If you want to make concrete sense of The Birthday Party, the Steppenwolf Theater’s latest rendition of Harold Pinter’s dramaturgical classic, you might first look to its structure. Three acts neatly encapsulate the morning of the party, the party itself, and the morning after. And then you might as well stop there.
For whatever its title might seem to suggest, The Birthday Party is anything but a simple celebration. It is instead a fascinatingly dark enigma, one that Steppenwolf Theatre has somehow managed to make even more inscrutable. Instead of a stage, director Austin Pendleton and scenic designer Walt Spangler have opted for a single raised platform, surrounded by the audience. The entire set consists only of a breakfast table and a coat hanger. It is, as the elderly Petey (John Mahoney) says at one point to his wife Meg (Moira Harris), “a straight show.” “No singing or dancing…just talk.”
Indeed, this is a party that takes some getting used to; we can’t even assume its “talk” to be truth. But its casual moments are its most telling. The play begins with Meg serving Petey his breakfast in their English seaside residence that doubles as a boarding house. As they talk, things seem to be reasonably under control. Meg asks her husband amiable, eager questions, and Petey cheerfully reports that his cornflakes, the summer weather, and the fried bread are all “very nice.” Yet beneath the table, Petey’s feet are restless. They jerk back and forth as he speaks, never settling on one spot. And behind Meg’s merry demeanor, her responses betray a woman who could be called absent-minded at best. When Petey reads to her about a newborn baby girl in the paper, she has to confirm it isn’t a boy—a mere three lines after asking, “What’s her name?”
The staggering, disheveled arrival of Stanley (Ian Barford), the only boarder, markedly heightens our sense of visual unease. His pajamas are stained, his hair unkempt, and his face contorted with sleepless agitation. Stanley is in his 30s, but he behaves more like a petulant young boy. He lets Meg parent him, but he doesn’t hesitate to throw a tantrum or two. Stanley knows what he wants, and he doesn’t want to celebrate his birthday (is it even his birthday?). “You mustn’t be mad today… It’s your birthday,” Meg implores, literally kneeling down and begging him to change his mood. We can see that she is genuinely trying to be happy, and she is desperate for Stanley to be happy too.
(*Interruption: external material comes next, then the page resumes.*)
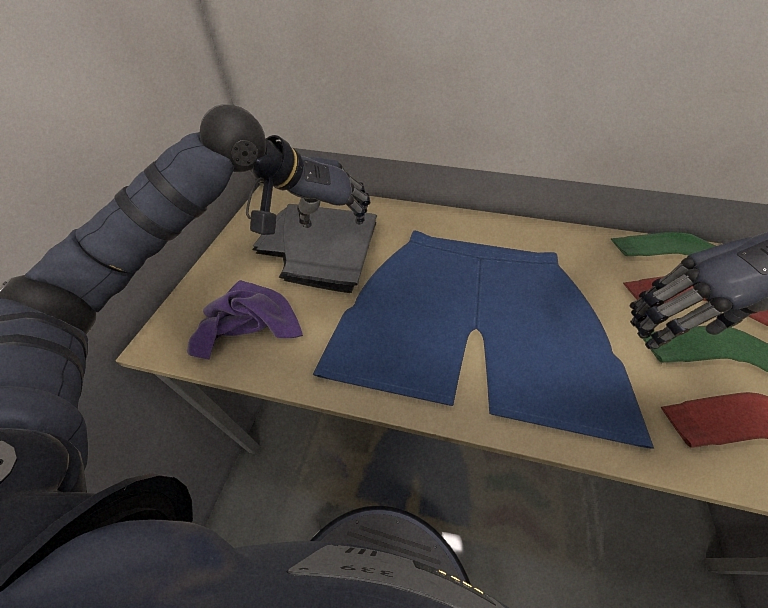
But as it is, he isn’t happy. And when two new boarders show up, things only get worse. We don’t know why these men—Goldberg (Francis Guinan) and McCann (Marc Grapey)—are here, but we quickly get the sense they’re no good. Grapey speaks with a chronic, menacing gruffness, and Guinan exudes wile. They frighten Stanley away, but neither immediately exposes the anxiety that’s been building up. So long as there is room for jokes, as when Goldberg refers to his partner—brooding glumly off to the side—as “the life and soul of any party,” there is room for the hope that things won’t turn out so bad.
And yet we aren’t allowed to retain this hope for long. The tensions start to bubble forth in the party scene, and from there the whole affair takes an eerie twist. McCann finally adopts a different tone, but it comes in the form of a sharp, angry yell directed at Stanley; Meg briefly tries a dance, but it only leads to a louder silence.
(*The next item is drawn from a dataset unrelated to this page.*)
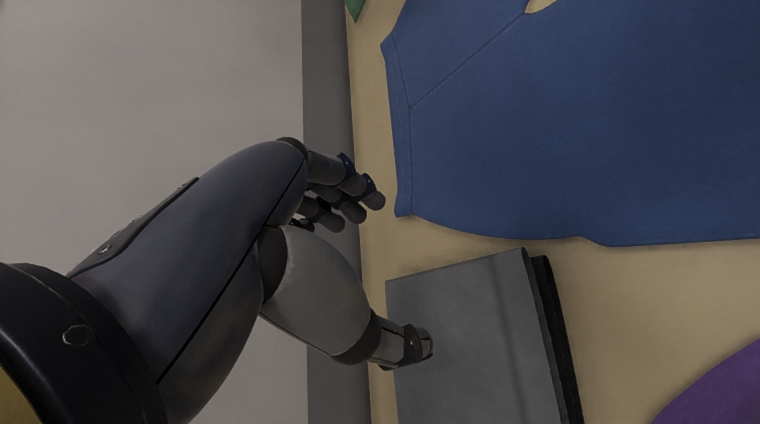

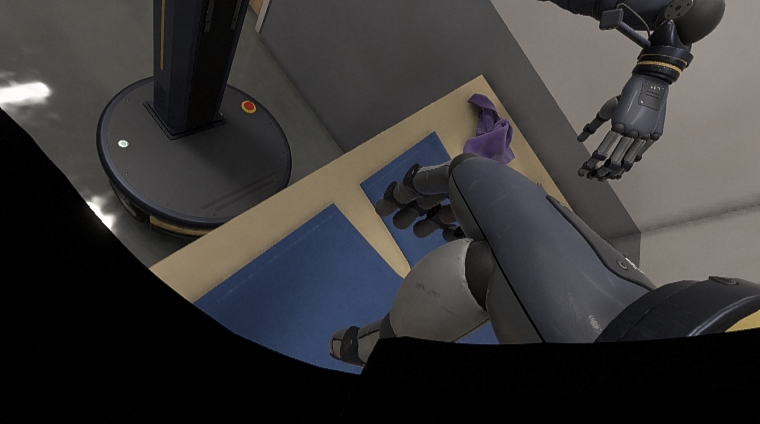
As the party’s lights go out, the unnerving minimalism takes a turn to the absurd. Here the play loses its rhythm in its own impenetrability: words continue to fly through the dark, but they mean little to us as we stare down at the dark platform. Here the production provides even less to go on than what could be gleaned from Pinter’s script, and our enthrallment briefly gives way to frustration.
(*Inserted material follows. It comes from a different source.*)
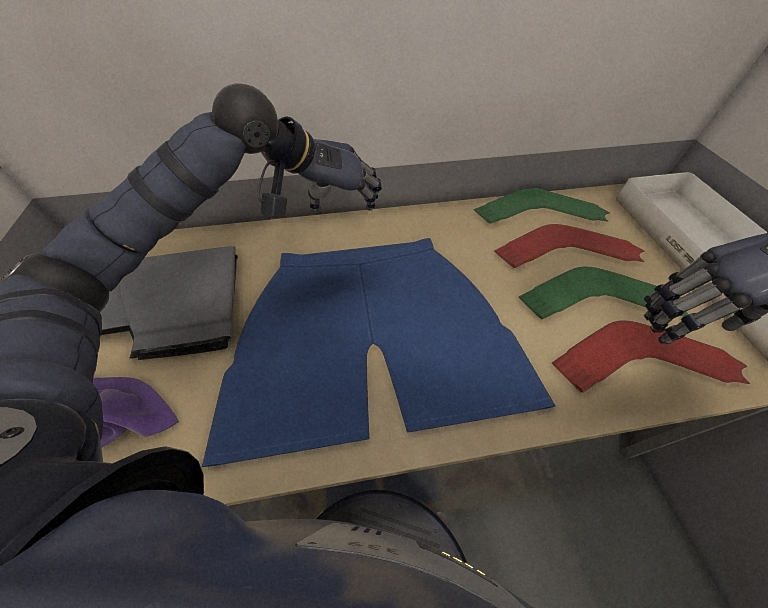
But the acting in Steppenwolf’s production is handled too well to bog the show down for long. The following morning, Sophie Sinise, playing Lulu, provides just enough exasperation to hint at something sinister the night before. And when Guinan ominously tells Stanley that “there’s plenty of room in the car,” his rhetorical power almost seems to extend the invitation to us.
Barford, meanwhile, converts Stanley into a convincing adult. Yet adulthood doesn’t fit him; the irascible, pouting child is now but a sad, limp, and lifeless man in a suit. Even Petey shows concern. This time, when he and Meg sit down together at the table, it’s not just his legs that can’t relax. His face reveals a quiet sense of distress, and we notice it poignantly, even as it slips past the still ebulliently ignorant Meg. It’s a reminder of, when so many feelings get forced beneath the surface, how much things can change in a day—or how little.
The Birthday Party runs at Steppenwolf Theatre through April 28.